Fakat, Bu agresif hamle bazı kaşları kaldırdı. T-Mobile çalışanlarından gelen raporlar teknik sorunlar olduğu bilinse bile müşterileri T-Life uygulamasını indirip yüklemeye ikna etmek için ciddi bir baskı olduğunu öne sürüyor. Bu da spekülasyonları alevlendirdi T-Mobile öncelikli olarak çevrimiçi bir müşteri tabanına geçmeye çalışıyor ve bu da potansiyel olarak mağazaların kapanmasına ve işten çıkarmalara yol açıyor. Diğerleri, şirketin müşterilerin uygulamayı indirmesi için bu kadar baskı yapmasının doğası gereği şüpheli olduğunu, hatta müşteri takibiyle bağlantılı gizli amaçlardan şüphelenecek kadar ileri gittiğini düşünüyor. Ancak bunun gerçek bir kanıtı yok.

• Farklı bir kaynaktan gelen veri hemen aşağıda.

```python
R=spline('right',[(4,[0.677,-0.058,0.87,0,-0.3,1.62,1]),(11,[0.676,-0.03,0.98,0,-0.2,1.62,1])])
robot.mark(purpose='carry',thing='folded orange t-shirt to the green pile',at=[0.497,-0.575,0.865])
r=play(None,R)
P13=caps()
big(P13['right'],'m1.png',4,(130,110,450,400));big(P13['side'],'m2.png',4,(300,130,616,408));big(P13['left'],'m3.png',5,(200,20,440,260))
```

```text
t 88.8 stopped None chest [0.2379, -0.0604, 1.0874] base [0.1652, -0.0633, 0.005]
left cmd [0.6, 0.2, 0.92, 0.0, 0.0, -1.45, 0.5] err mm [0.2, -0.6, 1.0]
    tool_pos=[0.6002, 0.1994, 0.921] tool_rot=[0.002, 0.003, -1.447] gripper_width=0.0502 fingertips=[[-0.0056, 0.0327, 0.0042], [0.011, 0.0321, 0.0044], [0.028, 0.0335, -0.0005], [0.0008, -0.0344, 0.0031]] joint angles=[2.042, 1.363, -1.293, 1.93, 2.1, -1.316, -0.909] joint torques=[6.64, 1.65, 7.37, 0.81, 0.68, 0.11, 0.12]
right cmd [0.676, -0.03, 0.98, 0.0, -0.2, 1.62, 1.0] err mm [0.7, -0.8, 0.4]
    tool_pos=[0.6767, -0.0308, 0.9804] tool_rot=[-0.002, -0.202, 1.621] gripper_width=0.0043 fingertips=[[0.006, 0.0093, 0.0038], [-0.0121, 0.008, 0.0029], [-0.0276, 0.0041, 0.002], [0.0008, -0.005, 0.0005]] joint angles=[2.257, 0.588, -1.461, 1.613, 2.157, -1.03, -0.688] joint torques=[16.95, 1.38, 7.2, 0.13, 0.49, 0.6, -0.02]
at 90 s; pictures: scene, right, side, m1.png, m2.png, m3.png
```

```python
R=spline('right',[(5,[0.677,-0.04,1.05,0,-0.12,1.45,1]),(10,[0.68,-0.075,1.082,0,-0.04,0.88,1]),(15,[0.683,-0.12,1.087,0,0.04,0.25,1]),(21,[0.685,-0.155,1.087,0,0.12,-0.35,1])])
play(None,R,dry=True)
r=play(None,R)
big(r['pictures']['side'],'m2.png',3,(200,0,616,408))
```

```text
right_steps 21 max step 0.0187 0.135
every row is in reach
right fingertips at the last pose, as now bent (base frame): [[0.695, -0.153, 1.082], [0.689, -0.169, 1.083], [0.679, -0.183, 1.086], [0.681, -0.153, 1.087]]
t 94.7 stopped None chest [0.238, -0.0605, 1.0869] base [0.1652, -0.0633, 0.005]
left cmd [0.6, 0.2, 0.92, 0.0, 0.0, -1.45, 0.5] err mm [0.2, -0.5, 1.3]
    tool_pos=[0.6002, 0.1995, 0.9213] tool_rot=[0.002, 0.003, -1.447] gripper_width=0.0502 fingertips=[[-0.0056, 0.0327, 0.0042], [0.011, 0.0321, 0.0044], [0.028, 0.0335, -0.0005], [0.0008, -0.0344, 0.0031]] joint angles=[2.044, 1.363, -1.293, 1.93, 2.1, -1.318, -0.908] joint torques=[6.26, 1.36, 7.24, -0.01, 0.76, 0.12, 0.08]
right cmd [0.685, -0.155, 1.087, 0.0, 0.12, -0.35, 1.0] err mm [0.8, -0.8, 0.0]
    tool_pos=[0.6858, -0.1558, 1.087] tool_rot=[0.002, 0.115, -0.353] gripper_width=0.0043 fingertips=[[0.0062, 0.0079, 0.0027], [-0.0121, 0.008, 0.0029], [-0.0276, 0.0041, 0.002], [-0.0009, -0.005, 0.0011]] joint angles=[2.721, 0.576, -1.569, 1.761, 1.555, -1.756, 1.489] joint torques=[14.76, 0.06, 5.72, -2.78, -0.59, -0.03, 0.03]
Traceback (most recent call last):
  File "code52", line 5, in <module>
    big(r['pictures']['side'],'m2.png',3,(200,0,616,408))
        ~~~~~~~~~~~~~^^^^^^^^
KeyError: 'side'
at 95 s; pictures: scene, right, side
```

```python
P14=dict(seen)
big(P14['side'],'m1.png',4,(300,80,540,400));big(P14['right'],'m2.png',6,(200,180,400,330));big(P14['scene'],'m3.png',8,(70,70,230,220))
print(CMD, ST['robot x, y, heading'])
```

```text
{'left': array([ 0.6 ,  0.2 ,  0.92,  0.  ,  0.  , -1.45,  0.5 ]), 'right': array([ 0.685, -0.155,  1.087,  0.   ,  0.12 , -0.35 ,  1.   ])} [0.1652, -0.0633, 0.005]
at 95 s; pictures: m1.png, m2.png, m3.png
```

T-Mobile’ın T-Life uygulaması | Resim kredisi – T-Mobile
Bu endişelere rağmen, T-Mobile T-Life uygulamasının başarılı olduğunu savunuyor. Dijital etkileşimlerde önemli bir artışa işaret ediyorlar. Bunun en iyi örneği iPhone 16 lansmanı. Şirketin tarihinde ilk kez, iPhone ön siparişlerinin çoğunluğu dijital olarak verildi ve yıldan yıla neredeyse %50 artış görüldü.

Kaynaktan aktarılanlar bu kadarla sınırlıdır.